И, нагадив поверх клубнички, он все добро свое шляпою закрыл. Залез обратно в кусты, затаился… Шаги, чу! Ах, мать моя! Рейнгольд Левенвольде вел в огород царицы не Наташку-шлюху, а невесту свою – княжну Варвару Черкасскую, дочь кабинет-министра. Галантно сопроводил ее до грядок и руку к сердцу прижал:
– Вы – божество мое! Любовь моя безмерна к вам, и вот ей доказательство прямое… Вы только поднимите шляпу, чтоб до конца прочувствовать, сколь велико мое к вам чувство нежное.
Черкасская ту шляпу резво подняла.
– Ах, негодяй! – воскликнула она.
Цепляясь широким платьем за кусты шиповника, мимо Балакирева пробежала разгневанная Варька; кольцо обручальное она сорвала с пальца и швырнула – под ноги жениху:
– Презренны вы… Прощайте навсегда!
Со стороны театра доносился божественный голос наемной певицы Анжелики Казанова, которому из-за кулис вторили могучие русские басы – Смирение, Любовь, Благодарность и прочие.

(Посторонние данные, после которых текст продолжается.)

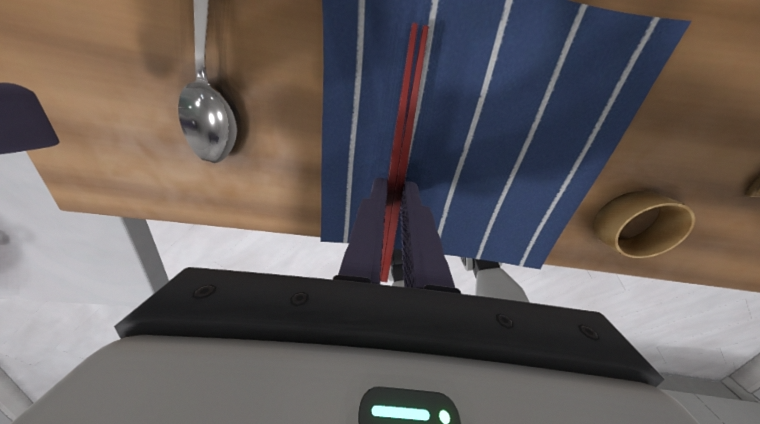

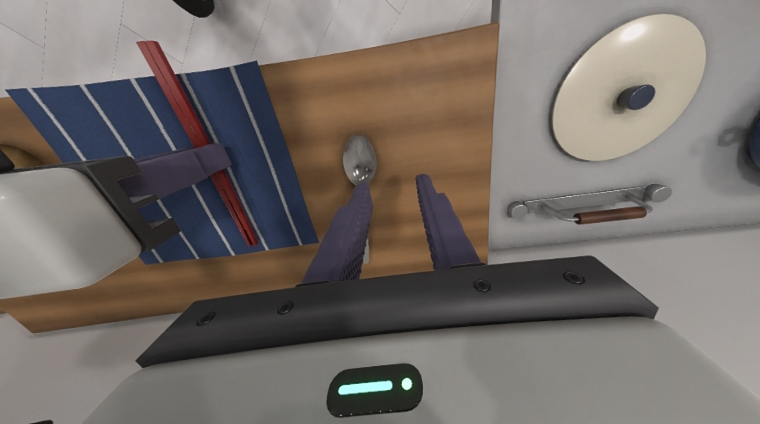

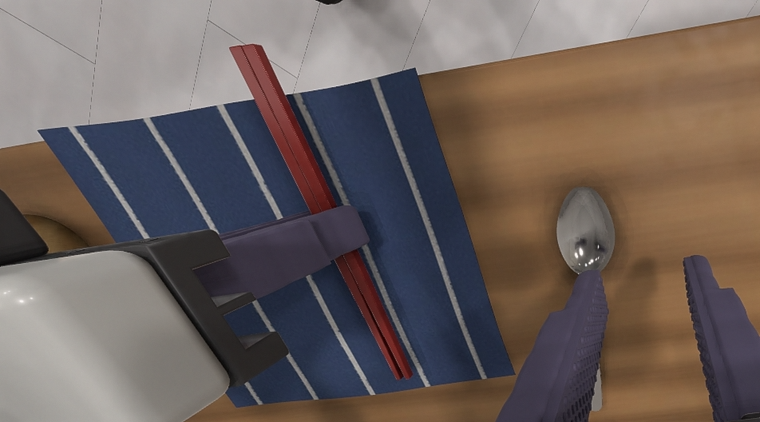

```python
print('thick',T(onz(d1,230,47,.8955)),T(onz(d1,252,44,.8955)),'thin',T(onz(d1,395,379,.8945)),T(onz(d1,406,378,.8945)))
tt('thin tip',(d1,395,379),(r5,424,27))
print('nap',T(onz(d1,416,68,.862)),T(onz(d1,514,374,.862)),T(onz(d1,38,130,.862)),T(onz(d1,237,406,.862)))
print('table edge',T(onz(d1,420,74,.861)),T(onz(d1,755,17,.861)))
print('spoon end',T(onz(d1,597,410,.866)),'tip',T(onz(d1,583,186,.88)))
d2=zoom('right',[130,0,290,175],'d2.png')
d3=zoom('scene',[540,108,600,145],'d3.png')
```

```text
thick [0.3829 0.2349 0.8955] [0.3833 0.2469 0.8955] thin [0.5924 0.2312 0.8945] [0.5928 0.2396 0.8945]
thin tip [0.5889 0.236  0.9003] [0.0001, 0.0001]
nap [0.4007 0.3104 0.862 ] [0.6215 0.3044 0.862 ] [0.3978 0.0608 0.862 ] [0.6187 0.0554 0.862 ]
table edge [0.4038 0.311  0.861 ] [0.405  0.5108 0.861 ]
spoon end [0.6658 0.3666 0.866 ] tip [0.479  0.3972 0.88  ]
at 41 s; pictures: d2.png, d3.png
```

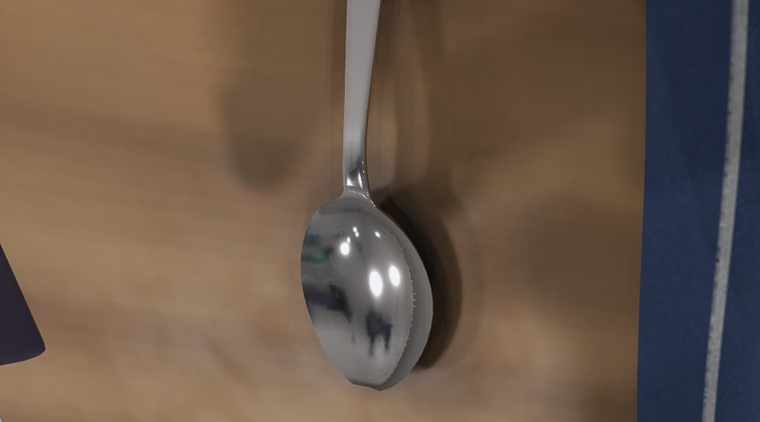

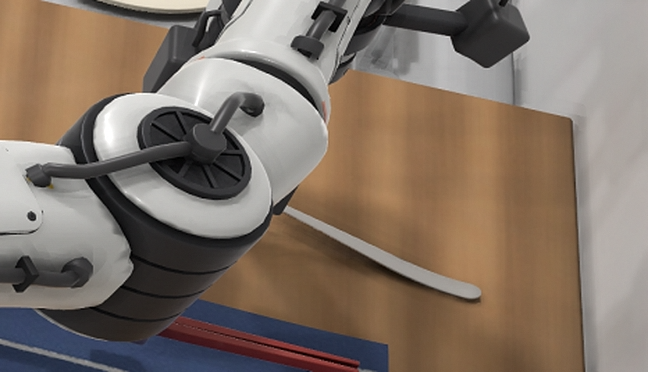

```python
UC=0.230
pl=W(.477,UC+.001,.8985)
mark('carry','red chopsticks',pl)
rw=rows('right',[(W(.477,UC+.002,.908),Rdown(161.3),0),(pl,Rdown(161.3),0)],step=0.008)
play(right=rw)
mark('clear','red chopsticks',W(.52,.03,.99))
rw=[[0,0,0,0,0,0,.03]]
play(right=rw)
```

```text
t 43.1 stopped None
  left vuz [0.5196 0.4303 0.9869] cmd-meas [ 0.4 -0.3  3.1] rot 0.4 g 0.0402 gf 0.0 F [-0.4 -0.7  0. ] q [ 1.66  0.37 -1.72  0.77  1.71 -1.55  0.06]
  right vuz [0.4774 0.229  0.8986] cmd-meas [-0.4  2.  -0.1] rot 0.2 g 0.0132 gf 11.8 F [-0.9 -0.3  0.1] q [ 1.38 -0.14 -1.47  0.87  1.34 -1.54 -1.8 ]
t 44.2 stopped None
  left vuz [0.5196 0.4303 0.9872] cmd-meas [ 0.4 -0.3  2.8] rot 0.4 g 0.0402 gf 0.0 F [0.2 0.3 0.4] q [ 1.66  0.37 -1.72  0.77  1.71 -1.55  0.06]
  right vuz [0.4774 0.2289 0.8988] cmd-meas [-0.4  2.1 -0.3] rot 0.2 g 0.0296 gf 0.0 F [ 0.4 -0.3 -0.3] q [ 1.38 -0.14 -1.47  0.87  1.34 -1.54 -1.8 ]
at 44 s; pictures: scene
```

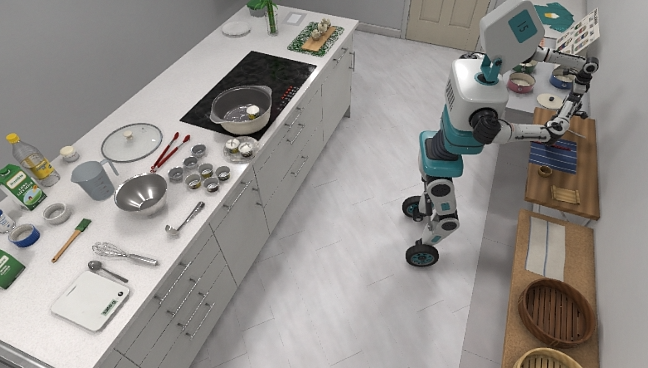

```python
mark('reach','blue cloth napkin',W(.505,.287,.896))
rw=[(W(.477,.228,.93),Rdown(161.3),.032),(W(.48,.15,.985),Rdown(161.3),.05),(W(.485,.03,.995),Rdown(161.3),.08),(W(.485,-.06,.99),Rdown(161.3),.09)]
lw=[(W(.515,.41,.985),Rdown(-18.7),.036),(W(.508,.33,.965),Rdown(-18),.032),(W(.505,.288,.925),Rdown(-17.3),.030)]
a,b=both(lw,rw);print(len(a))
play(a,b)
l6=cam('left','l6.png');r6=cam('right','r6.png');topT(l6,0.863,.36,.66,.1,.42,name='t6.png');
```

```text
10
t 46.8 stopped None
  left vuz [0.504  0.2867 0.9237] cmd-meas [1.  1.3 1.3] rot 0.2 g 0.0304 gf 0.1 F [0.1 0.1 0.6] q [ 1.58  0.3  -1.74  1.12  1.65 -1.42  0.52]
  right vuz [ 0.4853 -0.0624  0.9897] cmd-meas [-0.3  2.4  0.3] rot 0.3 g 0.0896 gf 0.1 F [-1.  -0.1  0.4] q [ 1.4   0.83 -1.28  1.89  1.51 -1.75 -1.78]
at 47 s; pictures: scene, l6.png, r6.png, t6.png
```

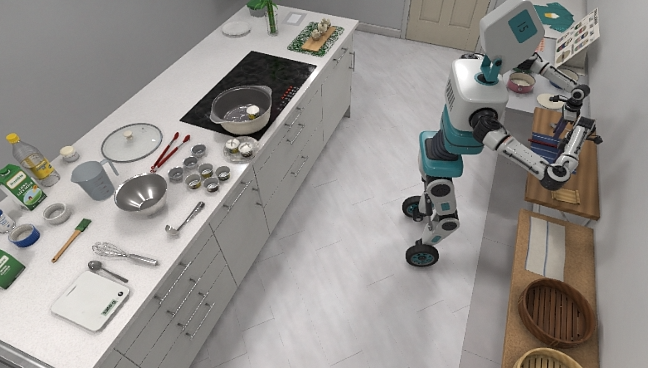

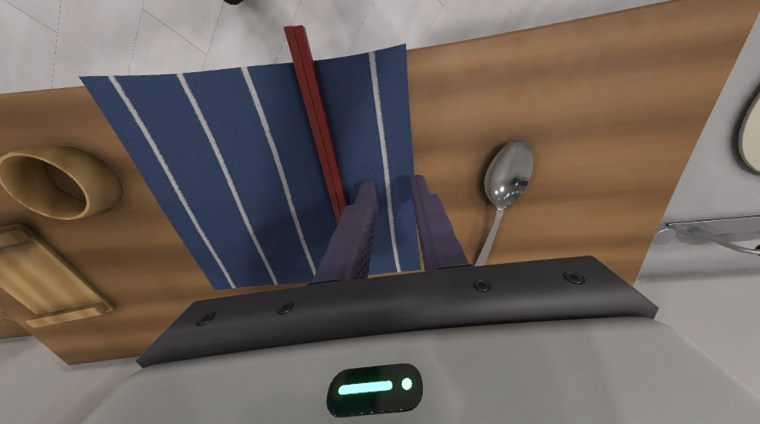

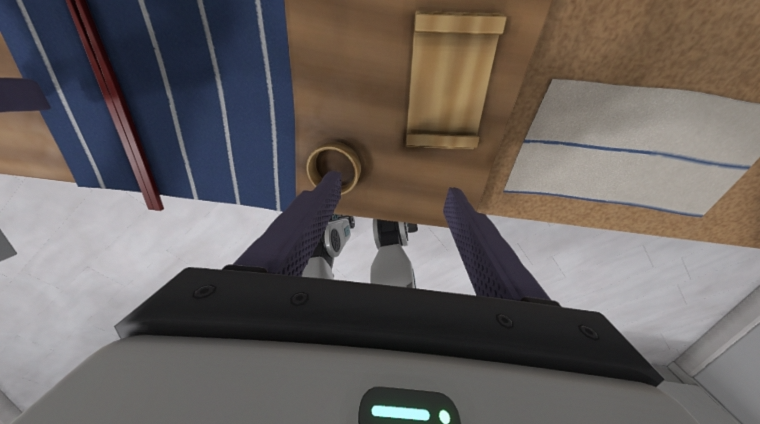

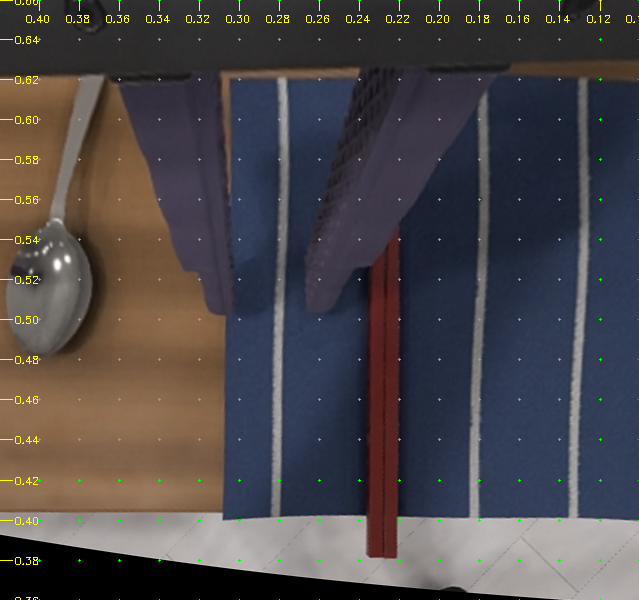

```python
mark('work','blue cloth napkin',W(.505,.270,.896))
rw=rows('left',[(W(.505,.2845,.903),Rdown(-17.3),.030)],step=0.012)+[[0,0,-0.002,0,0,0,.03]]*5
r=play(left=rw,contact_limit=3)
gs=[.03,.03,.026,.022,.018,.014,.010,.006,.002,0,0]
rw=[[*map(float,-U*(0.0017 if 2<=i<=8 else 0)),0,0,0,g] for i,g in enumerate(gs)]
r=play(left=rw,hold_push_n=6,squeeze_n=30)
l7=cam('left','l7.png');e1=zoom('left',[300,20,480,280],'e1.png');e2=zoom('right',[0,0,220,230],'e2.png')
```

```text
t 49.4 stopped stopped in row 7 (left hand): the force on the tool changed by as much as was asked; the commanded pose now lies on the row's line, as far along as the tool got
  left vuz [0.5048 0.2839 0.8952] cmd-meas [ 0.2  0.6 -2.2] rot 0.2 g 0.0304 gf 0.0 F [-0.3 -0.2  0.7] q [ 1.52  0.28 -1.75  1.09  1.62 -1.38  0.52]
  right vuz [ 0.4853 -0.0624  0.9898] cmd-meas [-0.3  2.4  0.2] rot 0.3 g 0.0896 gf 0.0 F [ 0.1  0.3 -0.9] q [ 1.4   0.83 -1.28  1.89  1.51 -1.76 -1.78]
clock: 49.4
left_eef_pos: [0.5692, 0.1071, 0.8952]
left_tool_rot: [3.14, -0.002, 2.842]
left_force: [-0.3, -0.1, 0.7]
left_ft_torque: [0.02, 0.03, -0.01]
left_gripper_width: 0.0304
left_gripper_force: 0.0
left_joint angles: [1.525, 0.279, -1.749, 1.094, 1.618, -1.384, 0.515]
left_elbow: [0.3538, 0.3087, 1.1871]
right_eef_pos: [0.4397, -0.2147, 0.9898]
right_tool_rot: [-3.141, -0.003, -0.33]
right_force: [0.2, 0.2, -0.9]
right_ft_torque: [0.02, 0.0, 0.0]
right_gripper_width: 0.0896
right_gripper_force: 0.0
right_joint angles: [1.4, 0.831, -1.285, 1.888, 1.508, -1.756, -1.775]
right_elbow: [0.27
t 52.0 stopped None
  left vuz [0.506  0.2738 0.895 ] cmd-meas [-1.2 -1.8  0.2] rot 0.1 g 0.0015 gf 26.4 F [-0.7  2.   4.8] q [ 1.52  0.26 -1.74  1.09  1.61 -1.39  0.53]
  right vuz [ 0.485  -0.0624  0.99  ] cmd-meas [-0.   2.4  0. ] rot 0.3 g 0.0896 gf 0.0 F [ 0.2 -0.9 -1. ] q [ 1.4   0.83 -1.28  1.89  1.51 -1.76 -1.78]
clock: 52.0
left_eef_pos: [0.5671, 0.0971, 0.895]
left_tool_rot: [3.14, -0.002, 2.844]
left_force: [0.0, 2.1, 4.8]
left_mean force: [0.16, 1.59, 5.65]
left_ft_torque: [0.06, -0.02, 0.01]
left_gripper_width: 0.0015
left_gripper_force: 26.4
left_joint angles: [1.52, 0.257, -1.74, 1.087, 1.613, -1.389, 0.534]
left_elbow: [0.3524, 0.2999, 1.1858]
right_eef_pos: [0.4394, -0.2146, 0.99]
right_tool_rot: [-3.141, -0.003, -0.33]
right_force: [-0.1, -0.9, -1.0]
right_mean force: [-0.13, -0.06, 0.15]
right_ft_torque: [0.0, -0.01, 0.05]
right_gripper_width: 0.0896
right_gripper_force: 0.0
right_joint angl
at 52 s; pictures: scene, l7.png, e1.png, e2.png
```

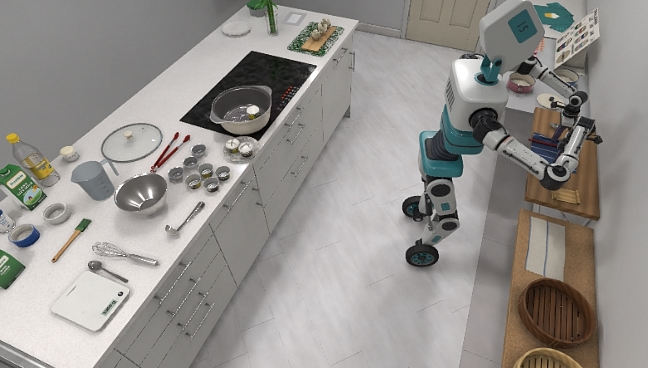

Театральное зрелище заканчивалось. Средь зелени садов, потемневших к вечеру, затихали последние аккорды чужеземной оперы… Своей оперы Россия еще не знала – русским людям было тогда не до опер!
* * *Корабль пришел в Петербург издалека, и в шорохе упали паруса, выбеленные солнцем, продутые ветрами странствий. В пути за этим кораблем гнались алжирские скампавеи, не раз трещали боевые фальконеты, пушки осыпали пиратов ржавыми гвоздями, которые долго лежали в ведрах с крысиной кровью, уже загнившей (раны от такой отравленной картечи долго не заживали)…
Конец пути – вот он, зеленый бережок. Устал корабль, но еще больше устали люди, плывшие на нем. Искатели судьбы! Бродяги и артисты, наемные убийцы и женщины продажные – все пламенно взирали на русскую столицу, богатства, славы и любви от нее вожделея. Возле таможни царской затих корабль, и пассажиры робко ступили на топкий берег, полого до воды сбегавший. Крутились крылья мельниц за домами Двенадцати коллегий, а беленькие козы, тихо блея, паслись на травке.
Все с корабля уже сошли. Одни с багажом, другие с жадными, но пустыми руками. Смеркалось над Невою, но день не угасал. Матросы, обняв один другого, уходили вдаль, горланя перед пьянкой неизбежной. Подумать только: еще вчера хлестало море прямо в лица пеной, еще вчера в потемках трюма гуляли бочки. А теперь паруса, свернутые в трубки, словно ковры, приникли к реям, и – тишина… Уверенно ступая, шхипер сошел на берег. В сиреневом свете белой ночи он разглядел фигуру одинокого пассажира, который смотрел на город, из воды, как сказка, выраставший, а возле ног его шуршала скользкая осока.
– Синьор, а вы почему не ушли?
– Я не знаю, куда мне идти.
– И в России у вас нет даже знакомцев?
– Я никого не знаю здесь.
– Как можно! – возмутился шхипер. – На что вы надеялись, отплывая в Россию? К вам никто не подойдет, вы никому не нужны…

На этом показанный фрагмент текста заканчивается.